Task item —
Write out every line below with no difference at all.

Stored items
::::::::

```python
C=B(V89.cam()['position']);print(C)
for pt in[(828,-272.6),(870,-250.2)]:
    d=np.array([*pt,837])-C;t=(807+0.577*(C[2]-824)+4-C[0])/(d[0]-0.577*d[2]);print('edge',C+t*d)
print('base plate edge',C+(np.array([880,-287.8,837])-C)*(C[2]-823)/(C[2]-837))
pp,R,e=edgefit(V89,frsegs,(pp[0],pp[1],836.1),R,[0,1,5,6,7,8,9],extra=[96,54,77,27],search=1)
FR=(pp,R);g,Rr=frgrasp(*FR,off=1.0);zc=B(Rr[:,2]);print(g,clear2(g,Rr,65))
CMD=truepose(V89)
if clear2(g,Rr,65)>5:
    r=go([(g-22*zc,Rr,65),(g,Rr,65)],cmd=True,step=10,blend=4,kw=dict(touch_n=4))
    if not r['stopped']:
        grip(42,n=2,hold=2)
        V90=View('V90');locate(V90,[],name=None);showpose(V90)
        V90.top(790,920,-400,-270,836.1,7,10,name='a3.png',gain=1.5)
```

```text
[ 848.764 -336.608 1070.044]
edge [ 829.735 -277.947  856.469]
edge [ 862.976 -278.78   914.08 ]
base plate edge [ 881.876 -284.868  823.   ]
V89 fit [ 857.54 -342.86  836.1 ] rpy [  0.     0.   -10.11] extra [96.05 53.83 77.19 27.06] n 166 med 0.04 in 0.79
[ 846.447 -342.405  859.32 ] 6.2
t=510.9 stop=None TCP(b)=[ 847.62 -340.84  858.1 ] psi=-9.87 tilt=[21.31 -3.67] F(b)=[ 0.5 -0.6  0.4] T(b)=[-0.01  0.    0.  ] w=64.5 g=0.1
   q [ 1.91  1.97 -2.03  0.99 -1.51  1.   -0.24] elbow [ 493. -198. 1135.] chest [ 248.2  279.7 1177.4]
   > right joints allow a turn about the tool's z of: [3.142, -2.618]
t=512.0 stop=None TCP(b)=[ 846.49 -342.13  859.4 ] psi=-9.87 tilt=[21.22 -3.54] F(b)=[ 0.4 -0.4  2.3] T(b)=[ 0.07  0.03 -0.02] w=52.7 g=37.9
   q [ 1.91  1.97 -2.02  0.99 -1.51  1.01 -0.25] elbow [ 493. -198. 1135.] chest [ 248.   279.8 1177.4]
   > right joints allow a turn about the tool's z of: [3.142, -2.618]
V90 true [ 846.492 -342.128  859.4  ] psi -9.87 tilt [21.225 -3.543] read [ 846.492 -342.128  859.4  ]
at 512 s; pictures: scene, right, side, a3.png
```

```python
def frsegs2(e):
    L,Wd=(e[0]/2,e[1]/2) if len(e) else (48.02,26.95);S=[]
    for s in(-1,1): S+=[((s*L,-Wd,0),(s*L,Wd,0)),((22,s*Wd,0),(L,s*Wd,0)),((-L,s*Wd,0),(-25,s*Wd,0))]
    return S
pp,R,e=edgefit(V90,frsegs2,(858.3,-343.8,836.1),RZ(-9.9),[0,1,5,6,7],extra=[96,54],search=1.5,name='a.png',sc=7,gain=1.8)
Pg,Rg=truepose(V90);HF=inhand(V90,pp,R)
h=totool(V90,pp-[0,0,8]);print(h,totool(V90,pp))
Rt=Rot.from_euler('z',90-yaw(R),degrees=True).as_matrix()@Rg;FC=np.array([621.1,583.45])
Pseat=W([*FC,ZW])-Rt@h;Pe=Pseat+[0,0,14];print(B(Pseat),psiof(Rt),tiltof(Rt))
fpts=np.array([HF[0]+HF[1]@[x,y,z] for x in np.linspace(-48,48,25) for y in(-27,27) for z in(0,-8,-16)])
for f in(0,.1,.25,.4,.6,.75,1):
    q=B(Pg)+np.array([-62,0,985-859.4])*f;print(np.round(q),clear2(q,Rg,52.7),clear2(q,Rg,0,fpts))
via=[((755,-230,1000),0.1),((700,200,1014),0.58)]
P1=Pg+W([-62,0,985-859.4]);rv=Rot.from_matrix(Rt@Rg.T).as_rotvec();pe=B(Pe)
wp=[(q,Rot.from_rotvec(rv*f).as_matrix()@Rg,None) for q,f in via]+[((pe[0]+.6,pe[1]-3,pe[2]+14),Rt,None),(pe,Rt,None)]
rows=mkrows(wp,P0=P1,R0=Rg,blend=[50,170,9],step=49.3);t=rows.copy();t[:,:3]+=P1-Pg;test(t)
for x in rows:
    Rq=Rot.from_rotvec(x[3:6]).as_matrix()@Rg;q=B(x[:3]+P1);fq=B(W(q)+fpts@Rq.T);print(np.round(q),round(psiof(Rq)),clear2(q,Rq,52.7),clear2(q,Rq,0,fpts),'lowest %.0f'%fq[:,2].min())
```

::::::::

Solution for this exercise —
```python
C=B(V89.cam()['position']);print(C)
for pt in[(828,-272.6),(870,-250.2)]:
    d=np.array([*pt,837])-C;t=(807+0.577*(C[2]-824)+4-C[0])/(d[0]-0.577*d[2]);print('edge',C+t*d)
print('base plate edge',C+(np.array([880,-287.8,837])-C)*(C[2]-823)/(C[2]-837))
pp,R,e=edgefit(V89,frsegs,(pp[0],pp[1],836.1),R,[0,1,5,6,7,8,9],extra=[96,54,77,27],search=1)
FR=(pp,R);g,Rr=frgrasp(*FR,off=1.0);zc=B(Rr[:,2]);print(g,clear2(g,Rr,65))
CMD=truepose(V89)
if clear2(g,Rr,65)>5:
    r=go([(g-22*zc,Rr,65),(g,Rr,65)],cmd=True,step=10,blend=4,kw=dict(touch_n=4))
    if not r['stopped']:
        grip(42,n=2,hold=2)
        V90=View('V90');locate(V90,[],name=None);showpose(V90)
        V90.top(790,920,-400,-270,836.1,7,10,name='a3.png',gain=1.5)
```

```text
[ 848.764 -336.608 1070.044]
edge [ 829.735 -277.947  856.469]
edge [ 862.976 -278.78   914.08 ]
base plate edge [ 881.876 -284.868  823.   ]
V89 fit [ 857.54 -342.86  836.1 ] rpy [  0.     0.   -10.11] extra [96.05 53.83 77.19 27.06] n 166 med 0.04 in 0.79
[ 846.447 -342.405  859.32 ] 6.2
t=510.9 stop=None TCP(b)=[ 847.62 -340.84  858.1 ] psi=-9.87 tilt=[21.31 -3.67] F(b)=[ 0.5 -0.6  0.4] T(b)=[-0.01  0.    0.  ] w=64.5 g=0.1
   q [ 1.91  1.97 -2.03  0.99 -1.51  1.   -0.24] elbow [ 493. -198. 1135.] chest [ 248.2  279.7 1177.4]
   > right joints allow a turn about the tool's z of: [3.142, -2.618]
t=512.0 stop=None TCP(b)=[ 846.49 -342.13  859.4 ] psi=-9.87 tilt=[21.22 -3.54] F(b)=[ 0.4 -0.4  2.3] T(b)=[ 0.07  0.03 -0.02] w=52.7 g=37.9
   q [ 1.91  1.97 -2.02  0.99 -1.51  1.01 -0.25] elbow [ 493. -198. 1135.] chest [ 248.   279.8 1177.4]
   > right joints allow a turn about the tool's z of: [3.142, -2.618]
V90 true [ 846.492 -342.128  859.4  ] psi -9.87 tilt [21.225 -3.543] read [ 846.492 -342.128  859.4  ]
at 512 s; pictures: scene, right, side, a3.png
```

```python
def frsegs2(e):
    L,Wd=(e[0]/2,e[1]/2) if len(e) else (48.02,26.95);S=[]
    for s in(-1,1): S+=[((s*L,-Wd,0),(s*L,Wd,0)),((22,s*Wd,0),(L,s*Wd,0)),((-L,s*Wd,0),(-25,s*Wd,0))]
    return S
pp,R,e=edgefit(V90,frsegs2,(858.3,-343.8,836.1),RZ(-9.9),[0,1,5,6,7],extra=[96,54],search=1.5,name='a.png',sc=7,gain=1.8)
Pg,Rg=truepose(V90);HF=inhand(V90,pp,R)
h=totool(V90,pp-[0,0,8]);print(h,totool(V90,pp))
Rt=Rot.from_euler('z',90-yaw(R),degrees=True).as_matrix()@Rg;FC=np.array([621.1,583.45])
Pseat=W([*FC,ZW])-Rt@h;Pe=Pseat+[0,0,14];print(B(Pseat),psiof(Rt),tiltof(Rt))
fpts=np.array([HF[0]+HF[1]@[x,y,z] for x in np.linspace(-48,48,25) for y in(-27,27) for z in(0,-8,-16)])
for f in(0,.1,.25,.4,.6,.75,1):
    q=B(Pg)+np.array([-62,0,985-859.4])*f;print(np.round(q),clear2(q,Rg,52.7),clear2(q,Rg,0,fpts))
via=[((755,-230,1000),0.1),((700,200,1014),0.58)]
P1=Pg+W([-62,0,985-859.4]);rv=Rot.from_matrix(Rt@Rg.T).as_rotvec();pe=B(Pe)
wp=[(q,Rot.from_rotvec(rv*f).as_matrix()@Rg,None) for q,f in via]+[((pe[0]+.6,pe[1]-3,pe[2]+14),Rt,None),(pe,Rt,None)]
rows=mkrows(wp,P0=P1,R0=Rg,blend=[50,170,9],step=49.3);t=rows.copy();t[:,:3]+=P1-Pg;test(t)
for x in rows:
    Rq=Rot.from_rotvec(x[3:6]).as_matrix()@Rg;q=B(x[:3]+P1);fq=B(W(q)+fpts@Rq.T);print(np.round(q),round(psiof(Rq)),clear2(q,Rq,52.7),clear2(q,Rq,0,fpts),'lowest %.0f'%fq[:,2].min())
```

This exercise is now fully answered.